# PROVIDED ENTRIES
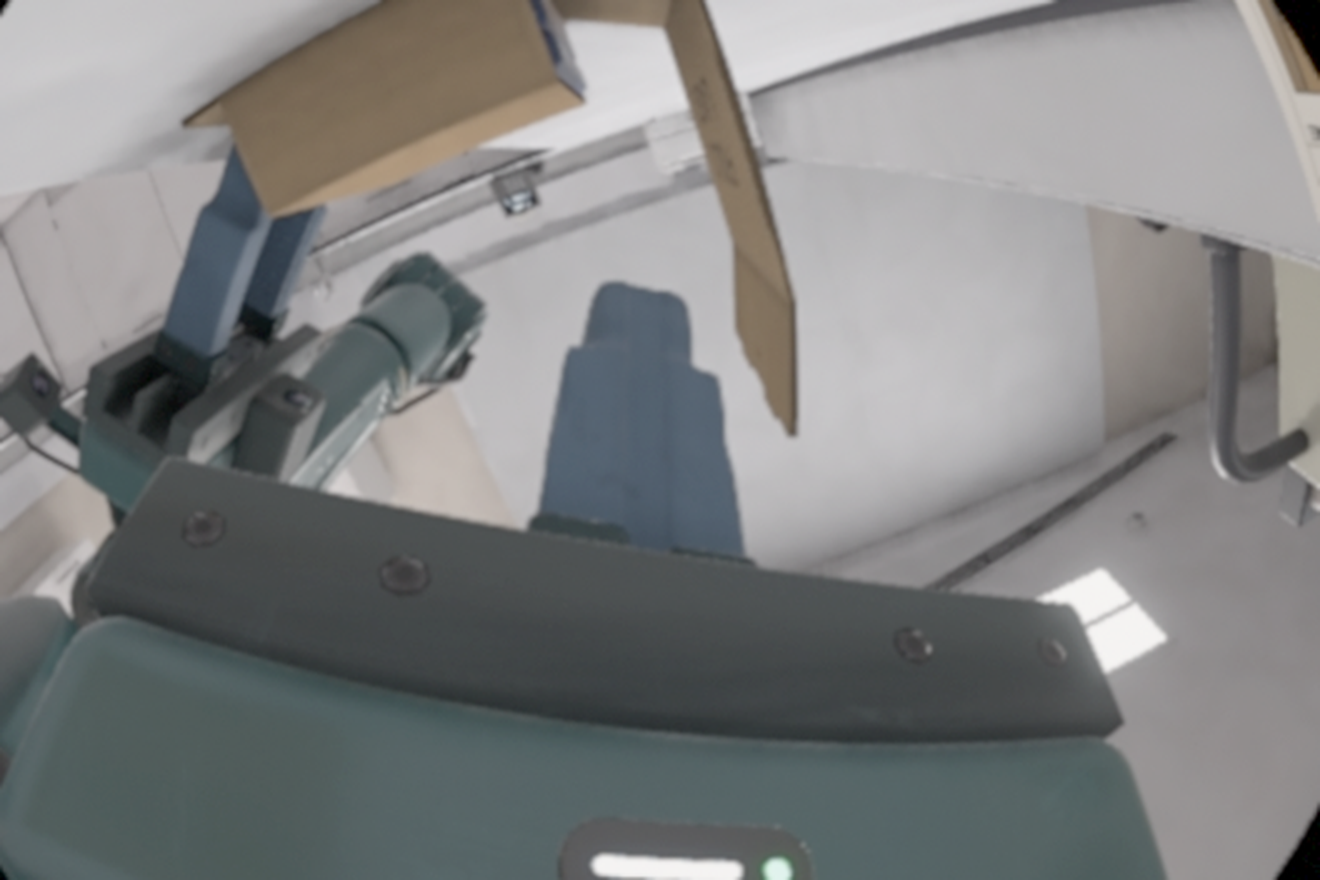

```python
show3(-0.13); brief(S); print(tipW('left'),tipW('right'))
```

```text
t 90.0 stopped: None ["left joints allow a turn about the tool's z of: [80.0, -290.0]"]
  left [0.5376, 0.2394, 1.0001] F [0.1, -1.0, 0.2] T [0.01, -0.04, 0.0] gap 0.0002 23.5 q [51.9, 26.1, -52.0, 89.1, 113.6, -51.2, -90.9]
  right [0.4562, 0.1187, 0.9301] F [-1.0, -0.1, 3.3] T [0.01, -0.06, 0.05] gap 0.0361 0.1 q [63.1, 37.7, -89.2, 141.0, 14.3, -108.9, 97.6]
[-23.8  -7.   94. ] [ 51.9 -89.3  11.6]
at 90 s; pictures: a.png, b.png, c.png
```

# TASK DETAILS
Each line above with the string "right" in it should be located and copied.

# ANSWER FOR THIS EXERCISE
show3(-0.13); brief(S); print(tipW('left'),tipW('right'))
  right [0.4562, 0.1187, 0.9301] F [-1.0, -0.1, 3.3] T [0.01, -0.06, 0.05] gap 0.0361 0.1 q [63.1, 37.7, -89.2, 141.0, 14.3, -108.9, 97.6]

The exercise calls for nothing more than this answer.